De vakantie is altijd een moment om wat afstand te nemen, terug te blikken en je hoofd leeg te maken. Het beroep van arts in het bijzonder en van zorgverlener in het algemeen vergt heel wat energie, heel wat draagkracht en veel inzet die niet altijd naar waarde wordt geschat. Het belang van een goede zorgverlening wordt pas duidelijk wanneer je zelf of je naaste omgeving geconfronteerd wordt met een ernstig probleem. Dan pas besef je dat goede, kwaliteitsvolle zorg echt het verschil maakt.
In de huidige tijden waar ministers en andere overheidsdiensten de mond vol hebben van netwerking wordt weleens de essentie uit het oog verloren. Netwerking is het modewoord van vandaag, alsof dit plots alle problemen in onze gezondheidszorg zou oplossen. Wanneer je trouwens verder kijkt dan het woord ‘netwerk’ en je dieper wil gaan naar de echte betekenis, dan word je snel ontgoocheld.
Geen enkele instantie kan ons vandaag zeggen wat men nu bedoelt met netwerking of waar men met dit begrip echt naartoe wil. Is dit het zoveelste mantra in een besparingslogica? Wil men echt de zorg concentreren en rekening houden met kwaliteit en outcome, of is dit het zoveelste lapje voor het bloeden?
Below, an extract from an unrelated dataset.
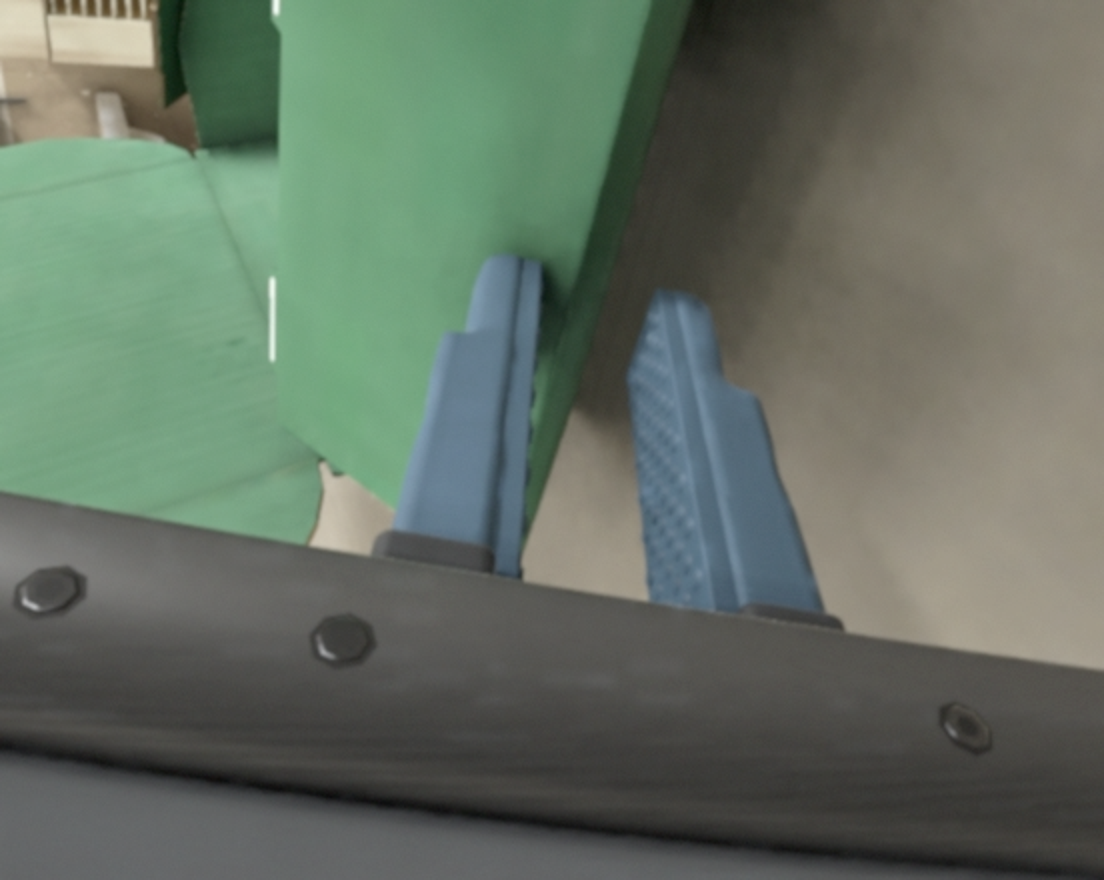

U weet dat we in ons ziekenhuis al jaren ernstig werk maken van meerdere samenwerkingsakkoorden met andere ziekenhuizen en zorgverleners. Van gemeenschappelijke wachtdiensten van artsen van verschillende ziekenhuizen, over samenwerkingen (zelfs associaties) van artsen uit verschillende instellingen, tot het gemeenschappelijk uitbaten van zorgfuncties en zorgprogramma’s en het sluiten van contractuele engagementen tussen verschillende ziekenhuizen. Dit loopt meestal behoorlijk goed zolang er geen belangrijke verschuivingen zijn van patiënten en/of pathologie van het ene ziekenhuis naar het andere. En dat is perfect begrijpelijk, want de ziekenhuisfinanciering is sterk pathologiegestuurd. Hoe meer patiënten met complexe pathologie er verzorgd worden, hoe beter de financiering.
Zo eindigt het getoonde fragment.